Thursday, July 12, 2012

Wanted for contempt of cop

Law enforcement likes “wanted” posters, even in entirely inappropriate circumstances.

I first recognized this a quarter-century ago when I worked as a summer intern for the Los Angeles County District Attorney’s Office. The DA’s Office had just announced, with great fanfare, a “gotcha poster” program. The concept was this: the public relations department of the DA’s office would produce posters with the pictures of recently convicted miscreants (usually gang members), complete with bold-font description of their crimes of conviction and sentences, capped with stern exhortations to avoid committing crimes. Then someone — presumably someone armed — would put these posters up in gang neighborhoods.

Someone in the DA’s Office believed that this would deter crime. Don’t blame me for that, I was just an intern. I was briefly assigned to draft language for the posters. That responsibility was unceremoniously taken away as a consequence of a fairly disastrous practical joke, in which I left a message for another intern saying that a poster she had created stated that John Doe had been convicted of Penal Code Section 187, murder, when in fact he had only been convicted of City Code Section 187, excessive noise from a lawn mower, and John Doe was suing, and the District attorney wanted to talk to her. She reacted . . . badly. [She was quite attractive. Of course I was interested in her. Behold my interpersonal prowess!]

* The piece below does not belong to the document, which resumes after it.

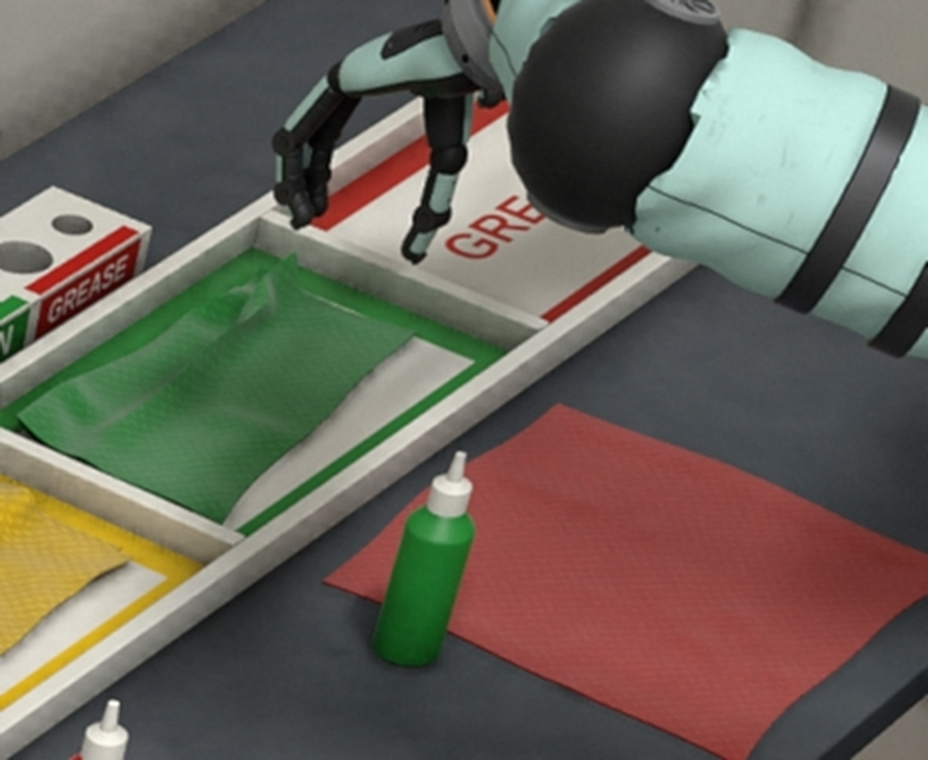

But law enforcement posters are not all about bragging rights or harebrained deterrence theories or even about informing the public of wanted fugitives. Sometimes, like any law enforcement communication, they offer a window into cops’ attitudes towards the citizens they police.

Take the story of Matthew Swaye and Christina Gonzalez.

Swaye and Gonzalez are concerned about policing in Harlem, where they live. They are particularly concerned about the NYPD’s aggressive stop-and-frisk program, the questing fingers of which are disproportionately felt by New York’s young men of color, and which Radley has frequently discussed here. They take videos of police stopping and frisking their neighbors, and post the videos on a YouTube channel.

How do you suppose that goes over with the cops?

Swaye and Gonzalez learned the answer when they discovered that officers of the 30th Precinct had created a wanted-style poster of them and posted it outside of a public hearing room at the precinct house.
The flyer featured side-by-side mugshots of Matthew Swaye, 35, and his partner Christina Gonzalez, 25, and warned officers to be on guard against them. It was spotted by multiple people, including the couple, when it was taped to a podium outside a public hearing room in the 30th Precinct house last Thursday, where residents met for precinct council meeting.

“Be aware that above subjects are known professional agitators,” read the flyer, which bears the NYPD shield and a seal of the NYPD’s Intelligence Division. It also gave the home address of the couple.

“Above subjects MO is that they video tape officers performing routine stops and post on YouTube,” the sign said. “Subjects purpose is to portray officers in a negative way and too deter officers from conducting there [sic] responsibilities.”

The flyer also listed the name and cellphone number of a Sgt. Nicholson in the 30th Precinct, and implored cops to “not feed into above subjects propaganda.”

The couple took a video of the poster; you can see it here.

I think Jacob Sullum is right in his post about this incident when he writes that the poster can be taken in two ways: the style and publication of the couples’ home address suggests intimidation, while some of the language suggests a warning to police to leave them alone rather than approach them in a manner that will look bad on video. But whatever the intended message, the unintended message about law enforcement’s entitled attitudes is clear.

First, in the face of steadily advancing legal norms protecting citizens’ rights to record cops in the course of their duties, cops continue to do everything they can to portray such recording as dangerous, intrusive, inappropriate, and a signifier of bad citizenship.

Second, cops view concern about constitutional rights as a signifier of bad intent and suspect behavior. Only an agitator would want to document, and challenge, the widespread temporary detention of young men of color in New York City.

Swaye and Gonzalez seem proud to be “agitators.” Clearly our gracious host is proud. I’m proud.